ReviewPhin documentation
ReviewPhin is a self-hosted worker that reviews merge requests or pull requests and publishes results back to the code review platform. You deploy it once, connect a project, and trigger reviews from the places your team already works.
The docs are split into four areas. Pick the one that matches what you are trying to do.
The four areas
Section titled “The four areas”| Area | For | Start here |
|---|---|---|
| Using ReviewPhin | Developers who comment on and read reviews | Using ReviewPhin |
| Management | Operators who register connections, tenants, and model profiles | Management |
| Deployment & instance management | Operators who run and expose the worker | Deployment |
| Development | Contributors and provider authors | Development |
First run, end to end
Section titled “First run, end to end”New here? Follow this path once. Each step links to its canonical page, so nothing is repeated.
- Deploy the worker. Run it locally, with Docker, or on Kubernetes.
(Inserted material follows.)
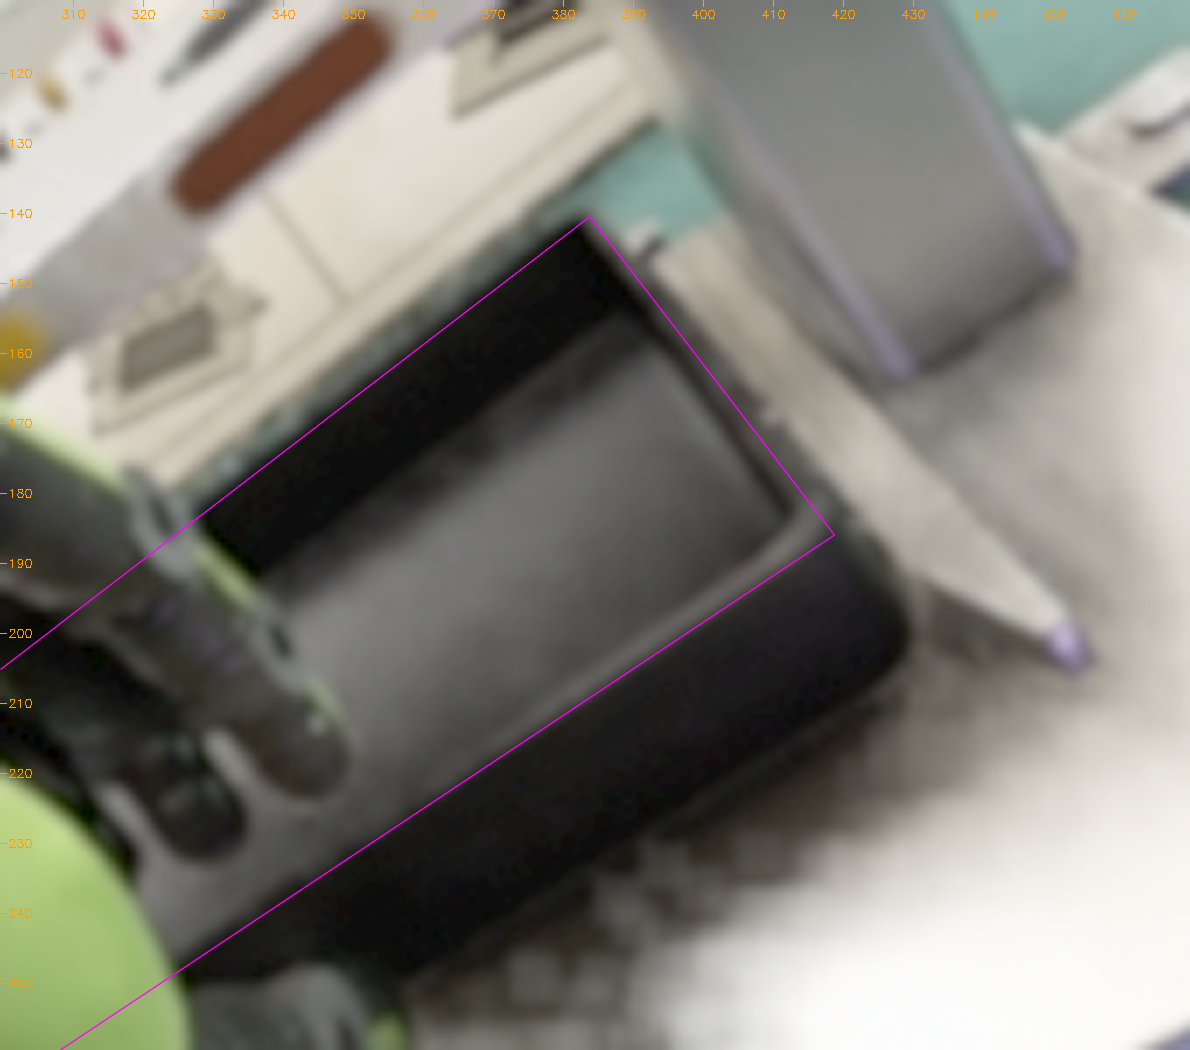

- Expose it publicly. Give the platform an HTTPS URL with a tunnel or ingress and set
PUBLIC_URL. - Add a platform connection. Store reusable GitLab or GitHub credentials.
- Add a tenant. Attach one project or repository to that connection.
- Trigger the first review. Comment on a merge request or pull request.
What ReviewPhin operates
Section titled “What ReviewPhin operates”ReviewPhin stores reusable platform credentials as a platform connection. A tenant attaches one project or repository to a connection. Review jobs are created from webhooks or manual triggers and processed by the review worker.
GitLab is the primary setup path today. GitHub is supported through a GitHub App registration flow. Custom platform and storage providers can be loaded at runtime.